None of this missionary stuff happened at all the way either of us likely imagined it, certainly not the way I thought it was going to go.  It took me another forty years after my first eleven year old 'yes' to God to get here.  My story doesn't get me here until God put together the team that is Ken and I as a first step, and then waited a little longer again to put together the Thai team that is Suradet and Yupa.  It took longer still to mature us all, season us with life, both harsh and delightful, and then to introduce us, let us find out how much we love each other, and go from there to rescue some of His precious little ones.  God hasn't been stressed and rushed about any of it, it would seem.

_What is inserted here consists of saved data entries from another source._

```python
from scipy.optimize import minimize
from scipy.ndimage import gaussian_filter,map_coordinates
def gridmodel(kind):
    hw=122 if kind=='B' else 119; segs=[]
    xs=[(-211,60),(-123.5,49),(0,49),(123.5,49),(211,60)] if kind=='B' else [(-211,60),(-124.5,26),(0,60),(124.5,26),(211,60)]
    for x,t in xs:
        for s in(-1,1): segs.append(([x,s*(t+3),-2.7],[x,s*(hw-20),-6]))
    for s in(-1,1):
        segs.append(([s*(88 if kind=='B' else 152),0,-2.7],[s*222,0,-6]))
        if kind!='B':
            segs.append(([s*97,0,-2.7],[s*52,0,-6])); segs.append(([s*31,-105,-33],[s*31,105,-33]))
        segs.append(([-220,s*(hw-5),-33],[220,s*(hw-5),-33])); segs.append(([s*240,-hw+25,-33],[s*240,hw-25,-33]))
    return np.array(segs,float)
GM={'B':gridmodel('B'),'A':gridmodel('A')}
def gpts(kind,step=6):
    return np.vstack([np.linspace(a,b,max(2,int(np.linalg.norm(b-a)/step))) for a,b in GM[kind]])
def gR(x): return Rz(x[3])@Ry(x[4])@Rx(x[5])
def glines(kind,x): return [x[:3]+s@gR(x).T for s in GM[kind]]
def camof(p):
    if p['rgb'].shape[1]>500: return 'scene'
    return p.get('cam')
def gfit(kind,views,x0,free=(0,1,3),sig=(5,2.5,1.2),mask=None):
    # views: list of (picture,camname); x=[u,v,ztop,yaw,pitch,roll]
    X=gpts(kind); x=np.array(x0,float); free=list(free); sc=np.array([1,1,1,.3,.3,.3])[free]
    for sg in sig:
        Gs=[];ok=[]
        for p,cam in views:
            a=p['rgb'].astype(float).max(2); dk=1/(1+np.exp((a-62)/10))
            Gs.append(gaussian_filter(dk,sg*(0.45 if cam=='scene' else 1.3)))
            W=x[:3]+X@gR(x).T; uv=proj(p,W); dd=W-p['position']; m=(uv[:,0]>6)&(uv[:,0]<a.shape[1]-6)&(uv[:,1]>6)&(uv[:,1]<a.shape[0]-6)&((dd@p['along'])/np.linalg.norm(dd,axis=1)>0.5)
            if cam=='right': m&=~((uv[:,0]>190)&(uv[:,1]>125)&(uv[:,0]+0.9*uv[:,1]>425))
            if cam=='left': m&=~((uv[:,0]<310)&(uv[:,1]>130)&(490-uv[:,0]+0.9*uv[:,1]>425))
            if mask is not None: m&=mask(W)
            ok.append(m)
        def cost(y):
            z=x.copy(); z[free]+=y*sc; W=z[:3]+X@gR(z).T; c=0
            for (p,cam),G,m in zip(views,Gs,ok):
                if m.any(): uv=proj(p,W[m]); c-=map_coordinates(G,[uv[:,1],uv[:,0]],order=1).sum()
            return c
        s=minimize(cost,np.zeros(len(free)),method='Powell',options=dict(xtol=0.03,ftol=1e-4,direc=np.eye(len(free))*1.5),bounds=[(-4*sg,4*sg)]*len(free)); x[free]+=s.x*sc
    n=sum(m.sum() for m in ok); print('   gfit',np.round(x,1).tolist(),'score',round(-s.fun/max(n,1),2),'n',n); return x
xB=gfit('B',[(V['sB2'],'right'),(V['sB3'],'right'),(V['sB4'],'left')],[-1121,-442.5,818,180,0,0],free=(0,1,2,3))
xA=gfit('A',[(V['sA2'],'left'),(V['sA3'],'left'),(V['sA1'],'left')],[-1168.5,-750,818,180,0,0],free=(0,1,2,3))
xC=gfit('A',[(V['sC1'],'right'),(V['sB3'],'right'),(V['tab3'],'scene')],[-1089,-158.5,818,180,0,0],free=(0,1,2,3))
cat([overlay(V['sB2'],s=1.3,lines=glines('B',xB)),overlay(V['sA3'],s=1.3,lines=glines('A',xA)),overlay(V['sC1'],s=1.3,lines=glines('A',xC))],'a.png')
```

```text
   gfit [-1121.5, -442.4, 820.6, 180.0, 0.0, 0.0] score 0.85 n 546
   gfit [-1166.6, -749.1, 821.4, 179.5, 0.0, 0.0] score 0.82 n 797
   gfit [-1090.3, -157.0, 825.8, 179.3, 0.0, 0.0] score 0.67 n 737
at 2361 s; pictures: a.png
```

ALL THE WAY MY SAVIOUR LEADS ME

All the way my Savior leads me;
  What have I to ask beside?
Can I doubt His tender mercy,
  Who through life has been my Guide?
Heav’nly peace, divinest comfort,
  Here by faith in Him to dwell!
For I know, whate’er befall me,
  Jesus doeth all things well,
For I know, whate’er befall me,
  Jesus doeth all things well.

I'm 62 and feel like I'm just getting started.

Mom thank you.

For reasons you and I both know, there's much about our family life that I prefer not to remember.  But this?  This is priceless.  What you left me in this?....Beyond my ability in any way to even come close being able to capture in words.

But I bet you know this all anyways.  I bet you do.
And maybe you can even see it happening.
And maybe you're singing right now about how Jesus does indeed do all things so very well.